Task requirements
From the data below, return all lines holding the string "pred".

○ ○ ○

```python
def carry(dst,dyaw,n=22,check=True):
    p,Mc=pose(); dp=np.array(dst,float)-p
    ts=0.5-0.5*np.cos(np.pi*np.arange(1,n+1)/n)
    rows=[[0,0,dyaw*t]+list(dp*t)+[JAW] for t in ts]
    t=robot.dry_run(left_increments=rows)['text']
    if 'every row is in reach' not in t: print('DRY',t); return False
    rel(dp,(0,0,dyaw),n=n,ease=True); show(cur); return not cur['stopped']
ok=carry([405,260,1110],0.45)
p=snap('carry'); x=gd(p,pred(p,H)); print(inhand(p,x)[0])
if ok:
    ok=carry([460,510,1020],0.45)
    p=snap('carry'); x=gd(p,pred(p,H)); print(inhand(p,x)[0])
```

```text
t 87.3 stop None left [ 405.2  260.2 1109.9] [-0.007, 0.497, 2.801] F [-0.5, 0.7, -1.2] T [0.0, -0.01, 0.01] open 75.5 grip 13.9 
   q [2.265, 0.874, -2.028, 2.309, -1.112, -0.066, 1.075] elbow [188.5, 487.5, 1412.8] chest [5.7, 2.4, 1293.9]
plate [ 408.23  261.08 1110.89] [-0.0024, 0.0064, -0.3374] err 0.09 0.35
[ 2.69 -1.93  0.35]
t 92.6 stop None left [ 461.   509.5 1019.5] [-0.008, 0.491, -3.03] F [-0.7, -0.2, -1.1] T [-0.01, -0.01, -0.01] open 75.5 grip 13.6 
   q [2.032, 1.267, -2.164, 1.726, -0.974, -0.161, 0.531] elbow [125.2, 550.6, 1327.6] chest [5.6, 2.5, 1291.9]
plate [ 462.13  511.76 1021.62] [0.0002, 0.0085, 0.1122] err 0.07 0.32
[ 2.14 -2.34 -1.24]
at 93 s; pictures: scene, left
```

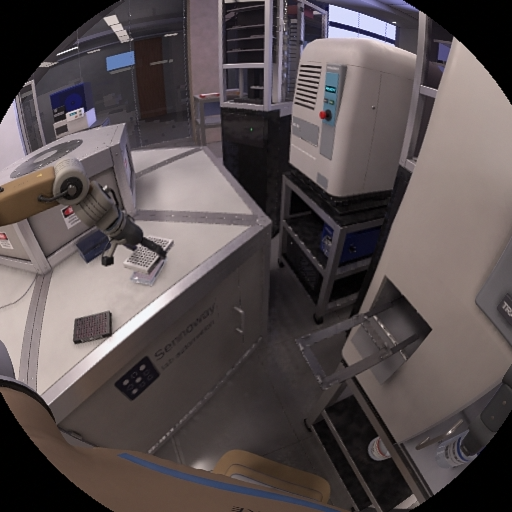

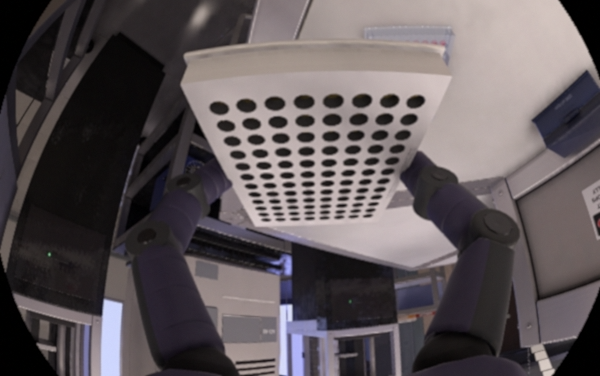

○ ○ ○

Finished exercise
p=snap('carry'); x=gd(p,pred(p,H)); print(inhand(p,x)[0])
    p=snap('carry'); x=gd(p,pred(p,H)); print(inhand(p,x)[0])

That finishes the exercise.